Ferenc Erős (1946-) is a social psychologist who has done pioneering work in psychoanalysis, analytical psychology, and the question of Jewish identity after the Holocaust.
He graduated from Eötvös Loránd University in psychology in 1969. He has been working in the Psychological Institute of the Hungarian Academy of Sciences (HAS) since 1973. In 2002, he became a doctor of the HAS. In addition to his work as a researcher, he has also been an active contributor to educational work since the 1970s. The journals Thalassa and Imágó Budapest are edited by him, and he plays an important role in scholarly life in the public sphere. The primary focus of his research is the social-psychological examination of identities, social discrimination, structures of power, authoritarian systems, and the history and theory of psychoanalysis.
In an interview in 2005, he mentioned that some of his former teachers had had a significant impact on his career. His literature teacher gave him books about psychology, for example, the works of Sigmund Freud, and he also read István Bibó’s book on Jewish issue. Furthermore, his Jewish origins and his family involvement motivated him early on to learn as much as he could about the Holocaust. When he was 17 years old, he tried to do research on the deportation of his family and the local Jewish community of his birthplace, but he did not get any support, so as a very young man he saw how difficult it would be to pursue the study of the topic he had chosen.
His course of study was formed by his teacher, Ferenc Pataki, who taught social psychology, and László Garai, who dealt with Marxist philosophy at the university. In social psychology, he was interested not so much in empirical research, but rather in theoretical approaches and social criticism. These fields were not the most popular. He noted this himself: “I was a little bit on the periphery, however, I never felt that anybody would have supplanted me. Rather, I would express that I was marginalized by myself.”

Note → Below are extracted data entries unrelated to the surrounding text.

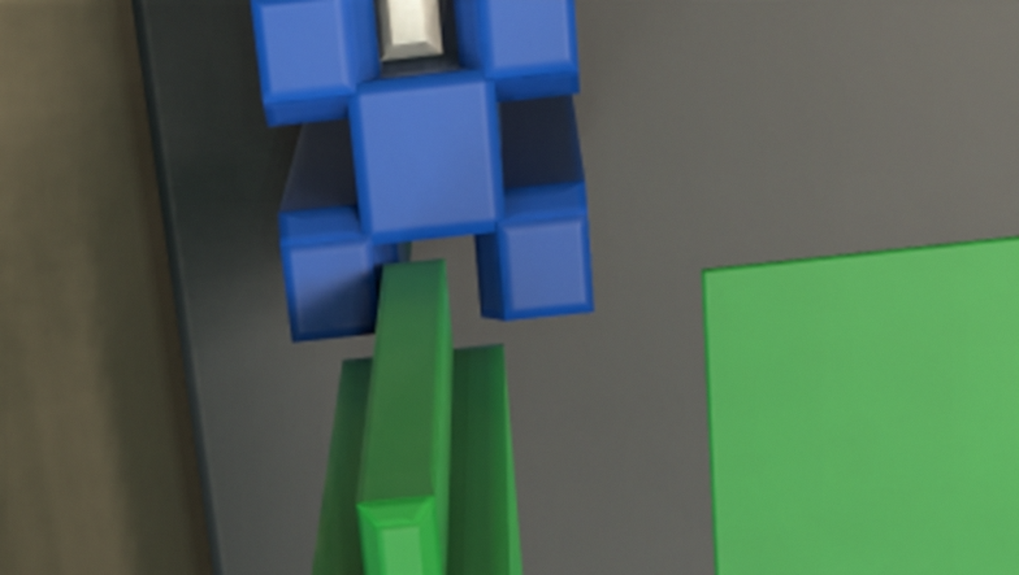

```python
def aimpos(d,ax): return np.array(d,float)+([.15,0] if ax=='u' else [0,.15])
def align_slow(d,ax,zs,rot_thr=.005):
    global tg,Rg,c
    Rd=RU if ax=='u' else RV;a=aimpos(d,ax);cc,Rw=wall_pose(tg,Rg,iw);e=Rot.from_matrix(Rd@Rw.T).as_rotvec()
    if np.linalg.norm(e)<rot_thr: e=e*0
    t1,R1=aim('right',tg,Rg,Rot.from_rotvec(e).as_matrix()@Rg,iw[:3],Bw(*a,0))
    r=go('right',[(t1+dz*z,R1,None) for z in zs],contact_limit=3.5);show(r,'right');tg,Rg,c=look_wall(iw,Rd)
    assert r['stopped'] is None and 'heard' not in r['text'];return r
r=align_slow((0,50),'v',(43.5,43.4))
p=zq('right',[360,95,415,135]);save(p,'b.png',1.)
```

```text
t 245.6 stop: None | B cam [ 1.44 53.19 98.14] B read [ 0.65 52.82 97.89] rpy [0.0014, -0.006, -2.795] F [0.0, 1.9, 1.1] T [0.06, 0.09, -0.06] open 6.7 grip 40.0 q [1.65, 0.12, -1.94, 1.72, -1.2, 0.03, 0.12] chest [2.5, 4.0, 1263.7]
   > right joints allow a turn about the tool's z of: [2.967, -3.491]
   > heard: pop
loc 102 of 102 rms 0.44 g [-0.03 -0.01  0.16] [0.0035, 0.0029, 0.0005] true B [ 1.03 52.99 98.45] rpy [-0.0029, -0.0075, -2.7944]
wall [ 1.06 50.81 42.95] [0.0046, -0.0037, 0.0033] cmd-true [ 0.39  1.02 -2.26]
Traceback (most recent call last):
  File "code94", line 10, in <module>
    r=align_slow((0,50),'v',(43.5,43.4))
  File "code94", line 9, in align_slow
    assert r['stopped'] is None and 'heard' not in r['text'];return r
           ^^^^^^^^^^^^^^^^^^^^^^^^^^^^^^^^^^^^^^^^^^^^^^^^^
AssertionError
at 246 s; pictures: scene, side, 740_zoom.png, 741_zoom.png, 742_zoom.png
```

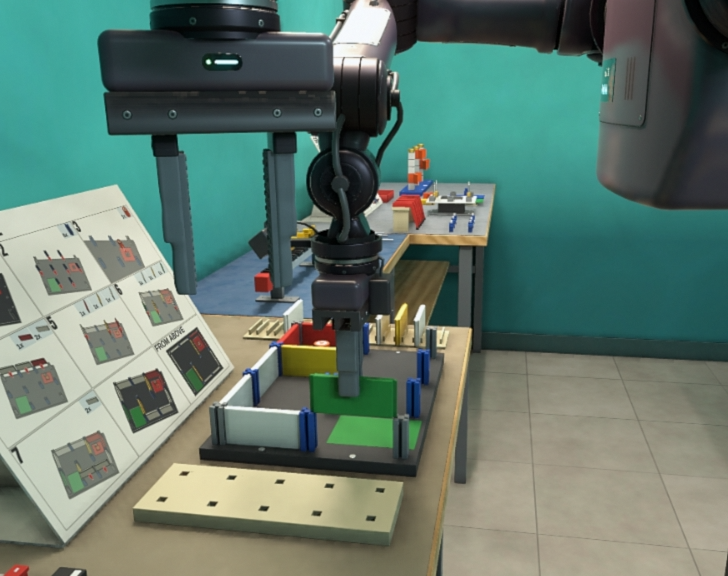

A six-month scholarship at Columbia University in 1976 was an important event in his professional development. He met a group of second-generation Holocaust survivors, and this experience had a strong impact on him. He was motivated both by his personal impressions and by works about the aftermath of the trauma of the Holocaust, mainly Helen Epstein’s book Children of the Holocaust. The psychotherapeutic and psychoanalytical issues concerning this phenomenon were an essential reference point for him.
Together with psychologist András Stark, Erős began doing interviews with second-generation Holocaust survivors and researching the question of Jewish identity after World War II in the late 1970s. The history and remembrance of the Holocaust were suppressed taboos under the Kádár regime. One could talk about the Shoah with family memebrs, but it was not an acceptable topic in public discourse or scientific research. For Erős and Stark, the questions which arose in the course of this work also touched on their personal lives. As children of Holocaust survivors, they were curious to know how widespread their experiences were.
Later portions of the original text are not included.